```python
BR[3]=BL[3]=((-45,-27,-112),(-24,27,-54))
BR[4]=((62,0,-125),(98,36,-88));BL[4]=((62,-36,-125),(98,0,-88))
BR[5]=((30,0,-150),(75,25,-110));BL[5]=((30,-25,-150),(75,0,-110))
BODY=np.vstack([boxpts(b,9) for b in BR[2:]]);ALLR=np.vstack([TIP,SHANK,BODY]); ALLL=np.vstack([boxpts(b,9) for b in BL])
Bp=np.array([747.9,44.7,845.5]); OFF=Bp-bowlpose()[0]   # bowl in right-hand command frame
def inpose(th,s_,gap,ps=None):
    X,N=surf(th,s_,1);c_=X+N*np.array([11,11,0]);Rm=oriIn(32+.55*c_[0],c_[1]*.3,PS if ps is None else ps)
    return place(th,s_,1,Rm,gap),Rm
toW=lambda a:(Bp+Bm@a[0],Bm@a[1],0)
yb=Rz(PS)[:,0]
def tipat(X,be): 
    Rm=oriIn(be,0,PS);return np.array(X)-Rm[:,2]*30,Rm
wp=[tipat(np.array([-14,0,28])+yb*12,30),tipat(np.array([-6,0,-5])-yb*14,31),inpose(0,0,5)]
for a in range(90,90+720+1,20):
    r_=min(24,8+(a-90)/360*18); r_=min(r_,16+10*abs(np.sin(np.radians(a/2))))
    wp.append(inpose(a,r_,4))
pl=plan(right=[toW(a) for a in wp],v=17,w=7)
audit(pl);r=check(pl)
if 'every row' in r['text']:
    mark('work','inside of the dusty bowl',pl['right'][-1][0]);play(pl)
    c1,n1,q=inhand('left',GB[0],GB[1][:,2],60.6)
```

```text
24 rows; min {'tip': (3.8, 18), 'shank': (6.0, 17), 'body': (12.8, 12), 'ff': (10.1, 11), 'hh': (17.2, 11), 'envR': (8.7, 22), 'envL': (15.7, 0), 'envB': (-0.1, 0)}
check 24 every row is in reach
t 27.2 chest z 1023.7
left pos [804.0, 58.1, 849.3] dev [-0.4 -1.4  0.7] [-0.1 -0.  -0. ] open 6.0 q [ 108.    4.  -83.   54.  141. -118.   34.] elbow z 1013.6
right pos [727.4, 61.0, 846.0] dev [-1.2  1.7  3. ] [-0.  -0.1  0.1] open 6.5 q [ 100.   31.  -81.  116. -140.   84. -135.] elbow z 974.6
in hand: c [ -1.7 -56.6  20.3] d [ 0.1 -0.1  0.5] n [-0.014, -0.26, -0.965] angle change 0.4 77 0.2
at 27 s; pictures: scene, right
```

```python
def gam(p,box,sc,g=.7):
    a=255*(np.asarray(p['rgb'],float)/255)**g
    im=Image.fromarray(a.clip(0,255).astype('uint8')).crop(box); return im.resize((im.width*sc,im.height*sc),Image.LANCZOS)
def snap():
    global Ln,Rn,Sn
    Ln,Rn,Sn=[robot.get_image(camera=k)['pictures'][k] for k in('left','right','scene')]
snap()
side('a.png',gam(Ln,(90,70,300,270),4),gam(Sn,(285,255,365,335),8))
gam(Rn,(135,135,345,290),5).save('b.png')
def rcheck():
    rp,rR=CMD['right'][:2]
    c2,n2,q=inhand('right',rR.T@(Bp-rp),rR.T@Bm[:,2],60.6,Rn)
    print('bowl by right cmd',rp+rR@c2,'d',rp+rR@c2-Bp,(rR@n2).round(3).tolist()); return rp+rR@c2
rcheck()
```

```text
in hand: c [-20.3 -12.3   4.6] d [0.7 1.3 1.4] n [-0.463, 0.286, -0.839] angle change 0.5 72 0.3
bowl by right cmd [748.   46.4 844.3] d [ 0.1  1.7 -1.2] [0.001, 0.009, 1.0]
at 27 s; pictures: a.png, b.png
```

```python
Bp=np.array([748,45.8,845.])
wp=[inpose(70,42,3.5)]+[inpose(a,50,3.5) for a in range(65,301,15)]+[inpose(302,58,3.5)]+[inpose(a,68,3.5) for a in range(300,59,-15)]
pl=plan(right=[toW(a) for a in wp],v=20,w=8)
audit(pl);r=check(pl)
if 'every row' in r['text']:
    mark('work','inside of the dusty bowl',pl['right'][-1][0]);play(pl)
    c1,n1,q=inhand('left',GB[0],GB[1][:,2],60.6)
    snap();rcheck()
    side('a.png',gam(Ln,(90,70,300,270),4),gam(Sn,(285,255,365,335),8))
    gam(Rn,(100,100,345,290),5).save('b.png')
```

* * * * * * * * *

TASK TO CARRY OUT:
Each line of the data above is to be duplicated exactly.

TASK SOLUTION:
```python
BR[3]=BL[3]=((-45,-27,-112),(-24,27,-54))
BR[4]=((62,0,-125),(98,36,-88));BL[4]=((62,-36,-125),(98,0,-88))
BR[5]=((30,0,-150),(75,25,-110));BL[5]=((30,-25,-150),(75,0,-110))
BODY=np.vstack([boxpts(b,9) for b in BR[2:]]);ALLR=np.vstack([TIP,SHANK,BODY]); ALLL=np.vstack([boxpts(b,9) for b in BL])
Bp=np.array([747.9,44.7,845.5]); OFF=Bp-bowlpose()[0]   # bowl in right-hand command frame
def inpose(th,s_,gap,ps=None):
    X,N=surf(th,s_,1);c_=X+N*np.array([11,11,0]);Rm=oriIn(32+.55*c_[0],c_[1]*.3,PS if ps is None else ps)
    return place(th,s_,1,Rm,gap),Rm
toW=lambda a:(Bp+Bm@a[0],Bm@a[1],0)
yb=Rz(PS)[:,0]
def tipat(X,be): 
    Rm=oriIn(be,0,PS);return np.array(X)-Rm[:,2]*30,Rm
wp=[tipat(np.array([-14,0,28])+yb*12,30),tipat(np.array([-6,0,-5])-yb*14,31),inpose(0,0,5)]
for a in range(90,90+720+1,20):
    r_=min(24,8+(a-90)/360*18); r_=min(r_,16+10*abs(np.sin(np.radians(a/2))))
    wp.append(inpose(a,r_,4))
pl=plan(right=[toW(a) for a in wp],v=17,w=7)
audit(pl);r=check(pl)
if 'every row' in r['text']:
    mark('work','inside of the dusty bowl',pl['right'][-1][0]);play(pl)
    c1,n1,q=inhand('left',GB[0],GB[1][:,2],60.6)
```

```text
24 rows; min {'tip': (3.8, 18), 'shank': (6.0, 17), 'body': (12.8, 12), 'ff': (10.1, 11), 'hh': (17.2, 11), 'envR': (8.7, 22), 'envL': (15.7, 0), 'envB': (-0.1, 0)}
check 24 every row is in reach
t 27.2 chest z 1023.7
left pos [804.0, 58.1, 849.3] dev [-0.4 -1.4  0.7] [-0.1 -0.  -0. ] open 6.0 q [ 108.    4.  -83.   54.  141. -118.   34.] elbow z 1013.6
right pos [727.4, 61.0, 846.0] dev [-1.2  1.7  3. ] [-0.  -0.1  0.1] open 6.5 q [ 100.   31.  -81.  116. -140.   84. -135.] elbow z 974.6
in hand: c [ -1.7 -56.6  20.3] d [ 0.1 -0.1  0.5] n [-0.014, -0.26, -0.965] angle change 0.4 77 0.2
at 27 s; pictures: scene, right
```

```python
def gam(p,box,sc,g=.7):
    a=255*(np.asarray(p['rgb'],float)/255)**g
    im=Image.fromarray(a.clip(0,255).astype('uint8')).crop(box); return im.resize((im.width*sc,im.height*sc),Image.LANCZOS)
def snap():
    global Ln,Rn,Sn
    Ln,Rn,Sn=[robot.get_image(camera=k)['pictures'][k] for k in('left','right','scene')]
snap()
side('a.png',gam(Ln,(90,70,300,270),4),gam(Sn,(285,255,365,335),8))
gam(Rn,(135,135,345,290),5).save('b.png')
def rcheck():
    rp,rR=CMD['right'][:2]
    c2,n2,q=inhand('right',rR.T@(Bp-rp),rR.T@Bm[:,2],60.6,Rn)
    print('bowl by right cmd',rp+rR@c2,'d',rp+rR@c2-Bp,(rR@n2).round(3).tolist()); return rp+rR@c2
rcheck()
```

```text
in hand: c [-20.3 -12.3   4.6] d [0.7 1.3 1.4] n [-0.463, 0.286, -0.839] angle change 0.5 72 0.3
bowl by right cmd [748.   46.4 844.3] d [ 0.1  1.7 -1.2] [0.001, 0.009, 1.0]
at 27 s; pictures: a.png, b.png
```

```python
Bp=np.array([748,45.8,845.])
wp=[inpose(70,42,3.5)]+[inpose(a,50,3.5) for a in range(65,301,15)]+[inpose(302,58,3.5)]+[inpose(a,68,3.5) for a in range(300,59,-15)]
pl=plan(right=[toW(a) for a in wp],v=20,w=8)
audit(pl);r=check(pl)
if 'every row' in r['text']:
    mark('work','inside of the dusty bowl',pl['right'][-1][0]);play(pl)
    c1,n1,q=inhand('left',GB[0],GB[1][:,2],60.6)
    snap();rcheck()
    side('a.png',gam(Ln,(90,70,300,270),4),gam(Sn,(285,255,365,335),8))
    gam(Rn,(100,100,345,290),5).save('b.png')
```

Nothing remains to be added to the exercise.